The Court agreed with the application judge’s conclusion that Brians Law did not violate ss. 9, 10, 12 and 15 of the Charter. As involuntary committal and CTOs require structured and individualized assessments, they do not constitute arbitrary detention under s. 9. The procedures include notification of rights and other protections, preventing violations of the s. 10(a) right to be informed promptly for detention and s. 10(b) right to retain and instruct counsel. As Brians Law survived the s. 7 analysis, neither involuntary committal under Box B criteria nor CTOs constitute cruel or unusual punishment under s. 12. Lastly, the required assessments include individualized considerations including one’s clinical history, past and current mental status, and likelihood of deterioration and infliction of serious bodily harm on the patient or others, all of which precludes discrimination under s. 15(1) based on assumptions of mental disability.

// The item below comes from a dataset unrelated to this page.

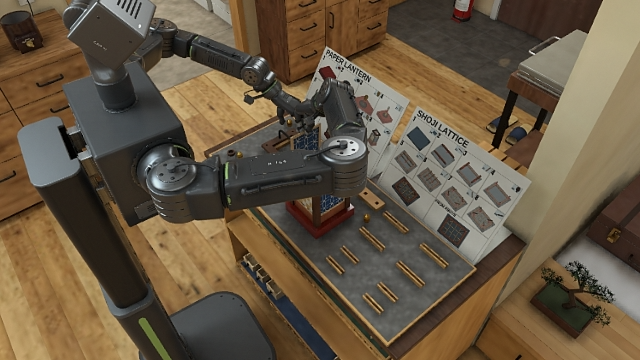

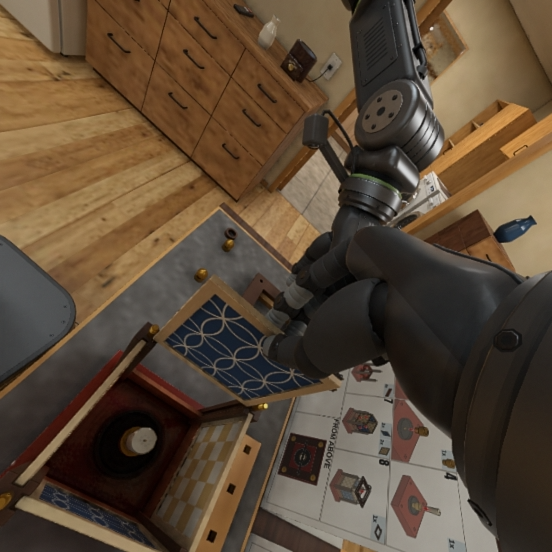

The Court therefore upheld the constitutionality of Brians Law and the appeal was dismissed.

“Overbreadth requires that some subset of liberty infringements authorized by the impugned law be unconnected to the law’s purpose. The mere fact that the law fails to fully achieve its purpose (here, “improved treatment”) in some instances does not establish that, in those instances, the liberty infringement was unconnected to the law's purpose. In my view, the application judge had a proper foundation upon which he could conclude that even if antipsychotic or neuroleptic medication and forced treatment does not always work, the strict criteria of this legislation ensures to the extent possible that it will only be applied when, in the opinion of a physician, its effect will be beneficial in terms of health and public safety.” (Para 42)

“The application judge’s factual findings correspond with what I would describe as the most striking feature of the Box B criteria and the CTO scheme, namely, that these provisions can only be invoked following a highly individualized assessment and consideration of the patient’s specific condition and treatment needs. That assessment is directly and intimately connected with the public health and public safety goals of the legislation. The legislation specifically targets individuals whose condition is such that they will, in the opinion of a physician, benefit from the application of the law to their situation in order to avoid serious mental deterioration. The patient must be someone who has suffered from mental illness in the past, who has responded to treatment, who now suffers from the same mental illness and is to be given the same treatment. In the case of a CTO, the individual must also satisfy the “revolving door” criteria of previous hospital admissions and must consent to the order personally or through a SDM. These criteria and the expert individualized assessment they require focus on factors that minimize if not eliminate any risk of arbitrary, overly broad or grossly disproportionate application of this law.” (Para 46).

“I agree with the Attorney General that to the extent the legislation does have a public safety purpose, that purpose cannot be viewed in isolation. It must be seen as part and parcel of an integrated scheme that promotes both improved treatment and public safety. The legislation does not rest upon unproven stereotypes or assumptions about mental health and violence. Its dual purpose of promoting health and public safety is achieved through a carefully balanced scheme that requires a highly specific and individualized assessment of the individual's mental health history, treatment needs and the risk that individual poses to him or herself and the public at large.” (Para 51).